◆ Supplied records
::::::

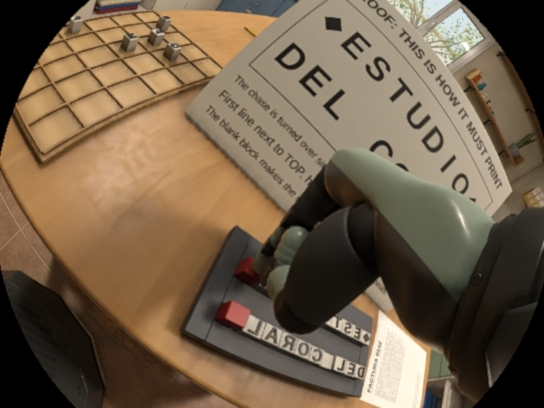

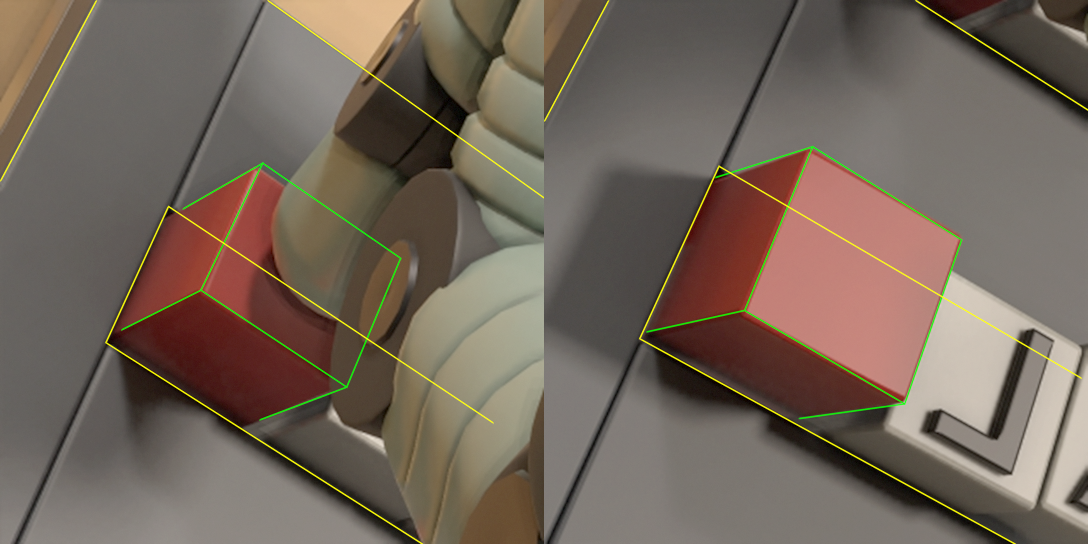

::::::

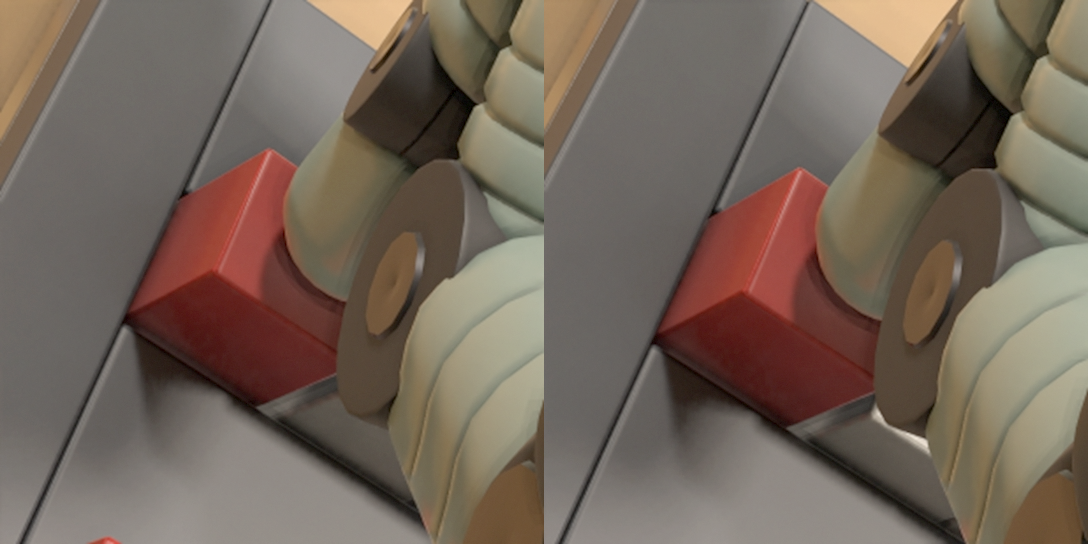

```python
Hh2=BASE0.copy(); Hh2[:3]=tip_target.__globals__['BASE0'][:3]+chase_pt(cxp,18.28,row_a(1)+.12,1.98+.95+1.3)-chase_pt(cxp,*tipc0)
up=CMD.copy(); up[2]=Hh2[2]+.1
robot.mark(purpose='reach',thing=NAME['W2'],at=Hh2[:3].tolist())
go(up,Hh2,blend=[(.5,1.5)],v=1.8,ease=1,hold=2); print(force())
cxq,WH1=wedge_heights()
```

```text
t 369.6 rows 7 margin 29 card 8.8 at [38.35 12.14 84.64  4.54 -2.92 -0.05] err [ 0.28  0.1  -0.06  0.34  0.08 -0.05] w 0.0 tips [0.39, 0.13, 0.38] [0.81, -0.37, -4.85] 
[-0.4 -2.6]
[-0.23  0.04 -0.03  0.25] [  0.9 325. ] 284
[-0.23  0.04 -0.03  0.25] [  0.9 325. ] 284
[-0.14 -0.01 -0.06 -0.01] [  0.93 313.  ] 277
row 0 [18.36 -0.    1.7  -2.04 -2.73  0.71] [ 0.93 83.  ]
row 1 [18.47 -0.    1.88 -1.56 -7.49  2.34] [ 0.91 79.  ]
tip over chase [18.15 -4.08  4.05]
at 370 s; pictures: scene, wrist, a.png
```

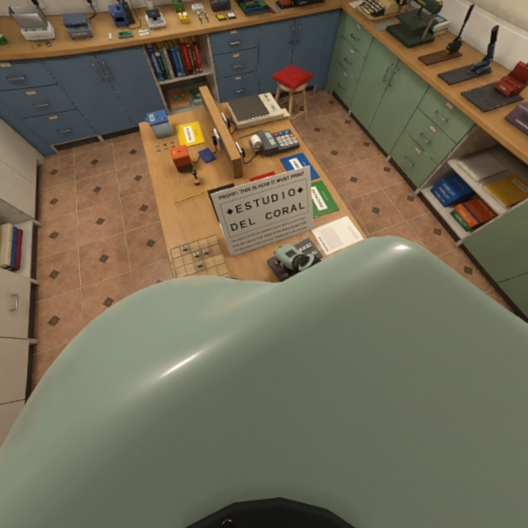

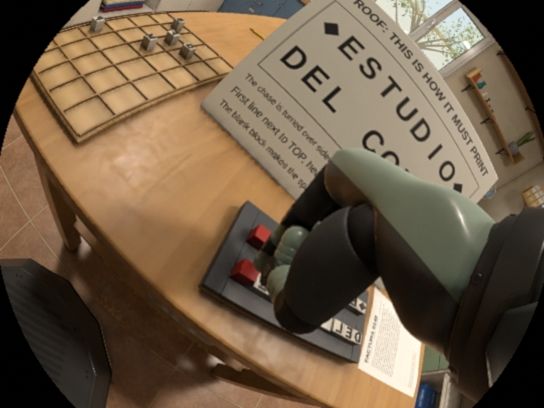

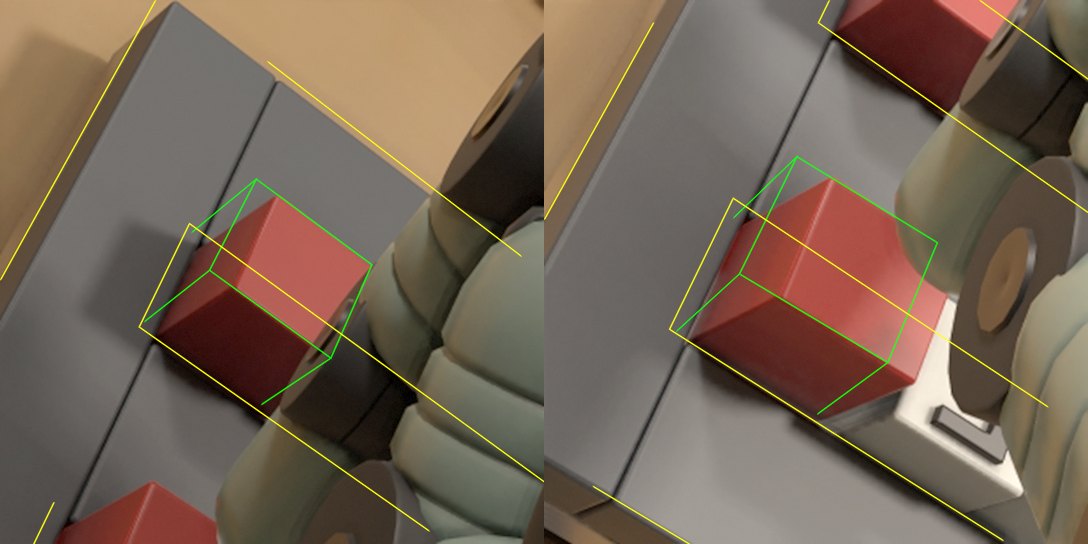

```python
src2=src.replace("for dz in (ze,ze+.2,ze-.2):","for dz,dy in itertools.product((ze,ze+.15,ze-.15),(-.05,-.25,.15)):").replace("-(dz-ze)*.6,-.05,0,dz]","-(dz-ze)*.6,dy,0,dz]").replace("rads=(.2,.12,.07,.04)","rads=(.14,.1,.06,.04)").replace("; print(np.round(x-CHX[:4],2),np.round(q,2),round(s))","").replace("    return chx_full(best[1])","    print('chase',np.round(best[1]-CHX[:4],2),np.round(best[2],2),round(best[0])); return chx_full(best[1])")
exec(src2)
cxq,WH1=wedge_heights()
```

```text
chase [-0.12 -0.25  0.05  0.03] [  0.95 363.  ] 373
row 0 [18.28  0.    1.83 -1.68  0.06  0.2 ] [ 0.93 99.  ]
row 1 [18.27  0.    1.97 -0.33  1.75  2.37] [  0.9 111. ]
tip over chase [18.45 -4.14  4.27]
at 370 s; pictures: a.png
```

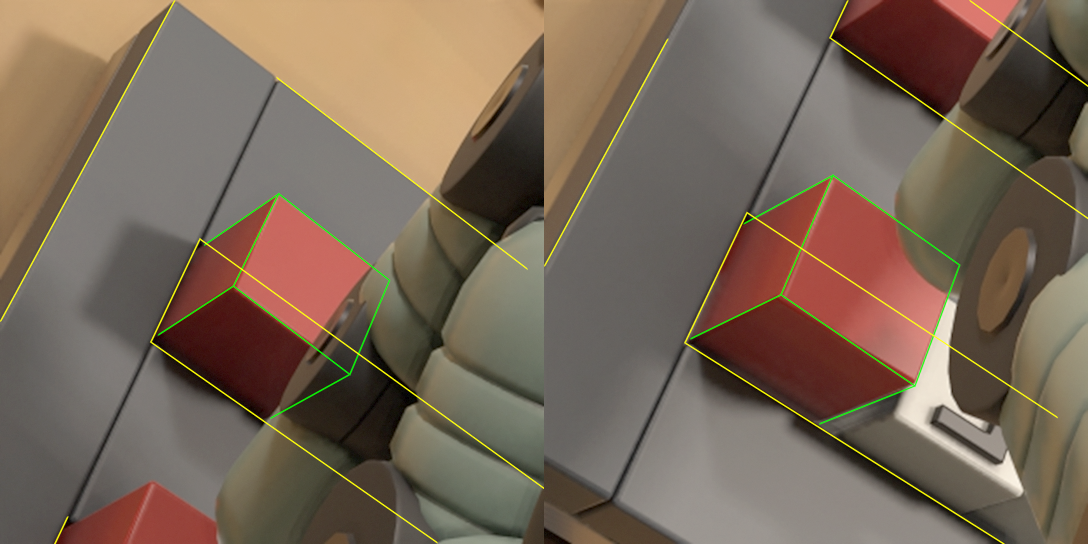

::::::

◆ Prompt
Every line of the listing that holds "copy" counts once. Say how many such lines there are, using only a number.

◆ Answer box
2